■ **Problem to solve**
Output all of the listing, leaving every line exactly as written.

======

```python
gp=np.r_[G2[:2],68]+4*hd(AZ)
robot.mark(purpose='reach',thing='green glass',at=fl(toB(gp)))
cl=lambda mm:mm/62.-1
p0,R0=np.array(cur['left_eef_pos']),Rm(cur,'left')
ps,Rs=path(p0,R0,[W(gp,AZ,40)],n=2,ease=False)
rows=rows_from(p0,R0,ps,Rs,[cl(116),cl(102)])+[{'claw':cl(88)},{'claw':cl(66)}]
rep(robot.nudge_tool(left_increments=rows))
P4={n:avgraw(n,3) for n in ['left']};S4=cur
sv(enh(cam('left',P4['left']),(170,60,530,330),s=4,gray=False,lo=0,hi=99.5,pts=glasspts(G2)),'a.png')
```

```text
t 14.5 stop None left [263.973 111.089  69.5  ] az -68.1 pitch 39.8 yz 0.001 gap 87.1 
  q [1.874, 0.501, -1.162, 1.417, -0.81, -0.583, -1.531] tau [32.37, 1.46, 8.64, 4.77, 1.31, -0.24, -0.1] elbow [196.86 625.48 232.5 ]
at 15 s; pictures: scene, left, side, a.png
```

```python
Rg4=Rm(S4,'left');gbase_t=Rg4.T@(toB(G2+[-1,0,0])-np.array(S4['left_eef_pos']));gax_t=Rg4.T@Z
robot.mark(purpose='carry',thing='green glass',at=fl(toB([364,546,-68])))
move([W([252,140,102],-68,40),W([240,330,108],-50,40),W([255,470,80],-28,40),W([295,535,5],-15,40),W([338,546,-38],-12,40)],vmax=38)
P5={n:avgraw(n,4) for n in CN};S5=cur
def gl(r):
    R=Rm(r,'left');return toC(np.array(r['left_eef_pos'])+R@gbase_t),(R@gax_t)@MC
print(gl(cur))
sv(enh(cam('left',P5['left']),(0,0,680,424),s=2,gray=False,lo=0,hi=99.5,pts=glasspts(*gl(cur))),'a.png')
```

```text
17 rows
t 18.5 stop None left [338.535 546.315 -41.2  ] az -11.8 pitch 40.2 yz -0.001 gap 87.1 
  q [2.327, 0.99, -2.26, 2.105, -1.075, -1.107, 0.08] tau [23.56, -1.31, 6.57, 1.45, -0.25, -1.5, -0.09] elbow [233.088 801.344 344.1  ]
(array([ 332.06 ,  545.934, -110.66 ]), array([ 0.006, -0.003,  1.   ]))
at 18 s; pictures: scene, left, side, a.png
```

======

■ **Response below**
```python
gp=np.r_[G2[:2],68]+4*hd(AZ)
robot.mark(purpose='reach',thing='green glass',at=fl(toB(gp)))
cl=lambda mm:mm/62.-1
p0,R0=np.array(cur['left_eef_pos']),Rm(cur,'left')
ps,Rs=path(p0,R0,[W(gp,AZ,40)],n=2,ease=False)
rows=rows_from(p0,R0,ps,Rs,[cl(116),cl(102)])+[{'claw':cl(88)},{'claw':cl(66)}]
rep(robot.nudge_tool(left_increments=rows))
P4={n:avgraw(n,3) for n in ['left']};S4=cur
sv(enh(cam('left',P4['left']),(170,60,530,330),s=4,gray=False,lo=0,hi=99.5,pts=glasspts(G2)),'a.png')
```

```text
t 14.5 stop None left [263.973 111.089  69.5  ] az -68.1 pitch 39.8 yz 0.001 gap 87.1 
  q [1.874, 0.501, -1.162, 1.417, -0.81, -0.583, -1.531] tau [32.37, 1.46, 8.64, 4.77, 1.31, -0.24, -0.1] elbow [196.86 625.48 232.5 ]
at 15 s; pictures: scene, left, side, a.png
```

```python
Rg4=Rm(S4,'left');gbase_t=Rg4.T@(toB(G2+[-1,0,0])-np.array(S4['left_eef_pos']));gax_t=Rg4.T@Z
robot.mark(purpose='carry',thing='green glass',at=fl(toB([364,546,-68])))
move([W([252,140,102],-68,40),W([240,330,108],-50,40),W([255,470,80],-28,40),W([295,535,5],-15,40),W([338,546,-38],-12,40)],vmax=38)
P5={n:avgraw(n,4) for n in CN};S5=cur
def gl(r):
    R=Rm(r,'left');return toC(np.array(r['left_eef_pos'])+R@gbase_t),(R@gax_t)@MC
print(gl(cur))
sv(enh(cam('left',P5['left']),(0,0,680,424),s=2,gray=False,lo=0,hi=99.5,pts=glasspts(*gl(cur))),'a.png')
```

```text
17 rows
t 18.5 stop None left [338.535 546.315 -41.2  ] az -11.8 pitch 40.2 yz -0.001 gap 87.1 
  q [2.327, 0.99, -2.26, 2.105, -1.075, -1.107, 0.08] tau [23.56, -1.31, 6.57, 1.45, -0.25, -1.5, -0.09] elbow [233.088 801.344 344.1  ]
(array([ 332.06 ,  545.934, -110.66 ]), array([ 0.006, -0.003,  1.   ]))
at 18 s; pictures: scene, left, side, a.png
```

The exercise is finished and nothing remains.